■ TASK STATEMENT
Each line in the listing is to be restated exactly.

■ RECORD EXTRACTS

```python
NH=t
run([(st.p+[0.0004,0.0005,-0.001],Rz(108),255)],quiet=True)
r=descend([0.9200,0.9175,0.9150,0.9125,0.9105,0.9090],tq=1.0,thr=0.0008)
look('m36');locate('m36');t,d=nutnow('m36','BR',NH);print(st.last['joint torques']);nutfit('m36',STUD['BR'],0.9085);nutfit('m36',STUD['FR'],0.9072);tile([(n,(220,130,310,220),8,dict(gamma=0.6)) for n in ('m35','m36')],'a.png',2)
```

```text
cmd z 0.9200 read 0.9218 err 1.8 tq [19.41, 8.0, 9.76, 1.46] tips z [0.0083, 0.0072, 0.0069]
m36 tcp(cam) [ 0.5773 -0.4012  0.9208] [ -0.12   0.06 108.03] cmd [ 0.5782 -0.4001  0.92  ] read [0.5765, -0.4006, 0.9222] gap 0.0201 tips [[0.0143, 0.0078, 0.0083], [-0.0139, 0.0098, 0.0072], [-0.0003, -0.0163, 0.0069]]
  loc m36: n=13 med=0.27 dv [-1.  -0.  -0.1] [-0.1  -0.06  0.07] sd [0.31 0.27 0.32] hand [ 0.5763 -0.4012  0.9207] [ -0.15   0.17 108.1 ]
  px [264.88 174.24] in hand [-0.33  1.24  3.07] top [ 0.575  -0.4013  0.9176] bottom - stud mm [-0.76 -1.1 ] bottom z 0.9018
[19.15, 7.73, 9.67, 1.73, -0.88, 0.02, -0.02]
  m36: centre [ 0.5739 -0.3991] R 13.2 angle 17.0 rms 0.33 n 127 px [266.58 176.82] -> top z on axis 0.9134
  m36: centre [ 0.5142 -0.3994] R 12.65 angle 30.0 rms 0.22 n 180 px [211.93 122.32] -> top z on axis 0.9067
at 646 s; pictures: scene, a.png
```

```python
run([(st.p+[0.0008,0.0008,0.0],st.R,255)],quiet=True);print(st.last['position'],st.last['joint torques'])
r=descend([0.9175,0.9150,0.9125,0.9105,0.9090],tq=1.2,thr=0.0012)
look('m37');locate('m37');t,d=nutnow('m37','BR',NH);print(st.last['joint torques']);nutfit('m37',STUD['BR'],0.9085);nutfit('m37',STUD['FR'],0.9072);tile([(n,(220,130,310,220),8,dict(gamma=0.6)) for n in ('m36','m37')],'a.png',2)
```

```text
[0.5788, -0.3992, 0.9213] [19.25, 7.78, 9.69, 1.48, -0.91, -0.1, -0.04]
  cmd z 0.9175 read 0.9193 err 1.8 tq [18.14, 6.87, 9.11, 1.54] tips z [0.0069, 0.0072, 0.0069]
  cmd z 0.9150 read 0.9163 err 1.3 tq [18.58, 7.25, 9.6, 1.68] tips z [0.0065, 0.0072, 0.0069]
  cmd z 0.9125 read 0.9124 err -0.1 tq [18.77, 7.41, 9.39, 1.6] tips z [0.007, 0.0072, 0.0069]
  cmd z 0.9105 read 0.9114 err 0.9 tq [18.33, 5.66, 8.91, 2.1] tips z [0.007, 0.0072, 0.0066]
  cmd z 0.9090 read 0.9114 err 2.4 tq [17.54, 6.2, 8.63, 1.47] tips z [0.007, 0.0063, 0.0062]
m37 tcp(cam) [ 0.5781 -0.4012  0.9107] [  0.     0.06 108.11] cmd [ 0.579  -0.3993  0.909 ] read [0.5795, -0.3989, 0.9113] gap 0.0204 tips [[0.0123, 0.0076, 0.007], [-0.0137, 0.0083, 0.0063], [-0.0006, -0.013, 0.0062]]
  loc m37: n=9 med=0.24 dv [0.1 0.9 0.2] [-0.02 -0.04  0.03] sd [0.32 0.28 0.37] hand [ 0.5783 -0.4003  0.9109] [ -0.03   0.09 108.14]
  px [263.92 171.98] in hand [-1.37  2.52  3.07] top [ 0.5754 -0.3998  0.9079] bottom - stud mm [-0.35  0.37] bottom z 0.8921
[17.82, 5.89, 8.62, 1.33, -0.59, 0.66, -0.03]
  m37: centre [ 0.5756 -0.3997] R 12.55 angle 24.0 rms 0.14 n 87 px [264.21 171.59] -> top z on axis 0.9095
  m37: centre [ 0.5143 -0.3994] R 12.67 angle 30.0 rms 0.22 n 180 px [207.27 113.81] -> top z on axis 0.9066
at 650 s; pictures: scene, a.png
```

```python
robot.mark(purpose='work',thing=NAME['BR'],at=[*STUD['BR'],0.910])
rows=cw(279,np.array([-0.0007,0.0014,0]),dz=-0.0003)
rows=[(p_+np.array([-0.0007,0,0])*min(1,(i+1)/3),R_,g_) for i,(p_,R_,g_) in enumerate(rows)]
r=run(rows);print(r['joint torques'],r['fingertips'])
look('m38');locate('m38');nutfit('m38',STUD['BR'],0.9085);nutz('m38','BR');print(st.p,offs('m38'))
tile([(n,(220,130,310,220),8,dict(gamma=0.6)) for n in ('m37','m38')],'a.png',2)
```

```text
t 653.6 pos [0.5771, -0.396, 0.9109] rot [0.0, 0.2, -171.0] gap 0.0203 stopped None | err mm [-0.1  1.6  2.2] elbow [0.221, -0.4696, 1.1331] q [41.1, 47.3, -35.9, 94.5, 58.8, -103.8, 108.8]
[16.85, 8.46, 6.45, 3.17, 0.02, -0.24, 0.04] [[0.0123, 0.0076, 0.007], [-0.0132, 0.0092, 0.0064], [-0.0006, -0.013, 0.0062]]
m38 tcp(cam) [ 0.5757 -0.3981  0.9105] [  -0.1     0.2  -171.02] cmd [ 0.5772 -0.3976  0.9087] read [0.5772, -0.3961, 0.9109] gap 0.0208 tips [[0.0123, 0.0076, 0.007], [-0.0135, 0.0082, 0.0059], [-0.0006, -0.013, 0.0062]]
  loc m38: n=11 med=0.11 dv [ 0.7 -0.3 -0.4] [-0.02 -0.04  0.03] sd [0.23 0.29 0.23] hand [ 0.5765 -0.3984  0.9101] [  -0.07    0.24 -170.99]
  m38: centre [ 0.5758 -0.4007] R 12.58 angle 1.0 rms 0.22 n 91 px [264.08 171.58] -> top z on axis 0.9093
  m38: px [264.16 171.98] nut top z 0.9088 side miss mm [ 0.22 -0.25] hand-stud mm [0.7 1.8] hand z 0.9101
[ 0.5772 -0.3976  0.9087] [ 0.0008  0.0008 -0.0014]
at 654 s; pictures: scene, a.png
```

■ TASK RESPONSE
```python
NH=t
run([(st.p+[0.0004,0.0005,-0.001],Rz(108),255)],quiet=True)
r=descend([0.9200,0.9175,0.9150,0.9125,0.9105,0.9090],tq=1.0,thr=0.0008)
look('m36');locate('m36');t,d=nutnow('m36','BR',NH);print(st.last['joint torques']);nutfit('m36',STUD['BR'],0.9085);nutfit('m36',STUD['FR'],0.9072);tile([(n,(220,130,310,220),8,dict(gamma=0.6)) for n in ('m35','m36')],'a.png',2)
```

```text
cmd z 0.9200 read 0.9218 err 1.8 tq [19.41, 8.0, 9.76, 1.46] tips z [0.0083, 0.0072, 0.0069]
m36 tcp(cam) [ 0.5773 -0.4012  0.9208] [ -0.12   0.06 108.03] cmd [ 0.5782 -0.4001  0.92  ] read [0.5765, -0.4006, 0.9222] gap 0.0201 tips [[0.0143, 0.0078, 0.0083], [-0.0139, 0.0098, 0.0072], [-0.0003, -0.0163, 0.0069]]
  loc m36: n=13 med=0.27 dv [-1.  -0.  -0.1] [-0.1  -0.06  0.07] sd [0.31 0.27 0.32] hand [ 0.5763 -0.4012  0.9207] [ -0.15   0.17 108.1 ]
  px [264.88 174.24] in hand [-0.33  1.24  3.07] top [ 0.575  -0.4013  0.9176] bottom - stud mm [-0.76 -1.1 ] bottom z 0.9018
[19.15, 7.73, 9.67, 1.73, -0.88, 0.02, -0.02]
  m36: centre [ 0.5739 -0.3991] R 13.2 angle 17.0 rms 0.33 n 127 px [266.58 176.82] -> top z on axis 0.9134
  m36: centre [ 0.5142 -0.3994] R 12.65 angle 30.0 rms 0.22 n 180 px [211.93 122.32] -> top z on axis 0.9067
at 646 s; pictures: scene, a.png
```

```python
run([(st.p+[0.0008,0.0008,0.0],st.R,255)],quiet=True);print(st.last['position'],st.last['joint torques'])
r=descend([0.9175,0.9150,0.9125,0.9105,0.9090],tq=1.2,thr=0.0012)
look('m37');locate('m37');t,d=nutnow('m37','BR',NH);print(st.last['joint torques']);nutfit('m37',STUD['BR'],0.9085);nutfit('m37',STUD['FR'],0.9072);tile([(n,(220,130,310,220),8,dict(gamma=0.6)) for n in ('m36','m37')],'a.png',2)
```

```text
[0.5788, -0.3992, 0.9213] [19.25, 7.78, 9.69, 1.48, -0.91, -0.1, -0.04]
  cmd z 0.9175 read 0.9193 err 1.8 tq [18.14, 6.87, 9.11, 1.54] tips z [0.0069, 0.0072, 0.0069]
  cmd z 0.9150 read 0.9163 err 1.3 tq [18.58, 7.25, 9.6, 1.68] tips z [0.0065, 0.0072, 0.0069]
  cmd z 0.9125 read 0.9124 err -0.1 tq [18.77, 7.41, 9.39, 1.6] tips z [0.007, 0.0072, 0.0069]
  cmd z 0.9105 read 0.9114 err 0.9 tq [18.33, 5.66, 8.91, 2.1] tips z [0.007, 0.0072, 0.0066]
  cmd z 0.9090 read 0.9114 err 2.4 tq [17.54, 6.2, 8.63, 1.47] tips z [0.007, 0.0063, 0.0062]
m37 tcp(cam) [ 0.5781 -0.4012  0.9107] [  0.     0.06 108.11] cmd [ 0.579  -0.3993  0.909 ] read [0.5795, -0.3989, 0.9113] gap 0.0204 tips [[0.0123, 0.0076, 0.007], [-0.0137, 0.0083, 0.0063], [-0.0006, -0.013, 0.0062]]
  loc m37: n=9 med=0.24 dv [0.1 0.9 0.2] [-0.02 -0.04  0.03] sd [0.32 0.28 0.37] hand [ 0.5783 -0.4003  0.9109] [ -0.03   0.09 108.14]
  px [263.92 171.98] in hand [-1.37  2.52  3.07] top [ 0.5754 -0.3998  0.9079] bottom - stud mm [-0.35  0.37] bottom z 0.8921
[17.82, 5.89, 8.62, 1.33, -0.59, 0.66, -0.03]
  m37: centre [ 0.5756 -0.3997] R 12.55 angle 24.0 rms 0.14 n 87 px [264.21 171.59] -> top z on axis 0.9095
  m37: centre [ 0.5143 -0.3994] R 12.67 angle 30.0 rms 0.22 n 180 px [207.27 113.81] -> top z on axis 0.9066
at 650 s; pictures: scene, a.png
```

```python
robot.mark(purpose='work',thing=NAME['BR'],at=[*STUD['BR'],0.910])
rows=cw(279,np.array([-0.0007,0.0014,0]),dz=-0.0003)
rows=[(p_+np.array([-0.0007,0,0])*min(1,(i+1)/3),R_,g_) for i,(p_,R_,g_) in enumerate(rows)]
r=run(rows);print(r['joint torques'],r['fingertips'])
look('m38');locate('m38');nutfit('m38',STUD['BR'],0.9085);nutz('m38','BR');print(st.p,offs('m38'))
tile([(n,(220,130,310,220),8,dict(gamma=0.6)) for n in ('m37','m38')],'a.png',2)
```

```text
t 653.6 pos [0.5771, -0.396, 0.9109] rot [0.0, 0.2, -171.0] gap 0.0203 stopped None | err mm [-0.1  1.6  2.2] elbow [0.221, -0.4696, 1.1331] q [41.1, 47.3, -35.9, 94.5, 58.8, -103.8, 108.8]
[16.85, 8.46, 6.45, 3.17, 0.02, -0.24, 0.04] [[0.0123, 0.0076, 0.007], [-0.0132, 0.0092, 0.0064], [-0.0006, -0.013, 0.0062]]
m38 tcp(cam) [ 0.5757 -0.3981  0.9105] [  -0.1     0.2  -171.02] cmd [ 0.5772 -0.3976  0.9087] read [0.5772, -0.3961, 0.9109] gap 0.0208 tips [[0.0123, 0.0076, 0.007], [-0.0135, 0.0082, 0.0059], [-0.0006, -0.013, 0.0062]]
  loc m38: n=11 med=0.11 dv [ 0.7 -0.3 -0.4] [-0.02 -0.04  0.03] sd [0.23 0.29 0.23] hand [ 0.5765 -0.3984  0.9101] [  -0.07    0.24 -170.99]
  m38: centre [ 0.5758 -0.4007] R 12.58 angle 1.0 rms 0.22 n 91 px [264.08 171.58] -> top z on axis 0.9093
  m38: px [264.16 171.98] nut top z 0.9088 side miss mm [ 0.22 -0.25] hand-stud mm [0.7 1.8] hand z 0.9101
[ 0.5772 -0.3976  0.9087] [ 0.0008  0.0008 -0.0014]
at 654 s; pictures: scene, a.png
```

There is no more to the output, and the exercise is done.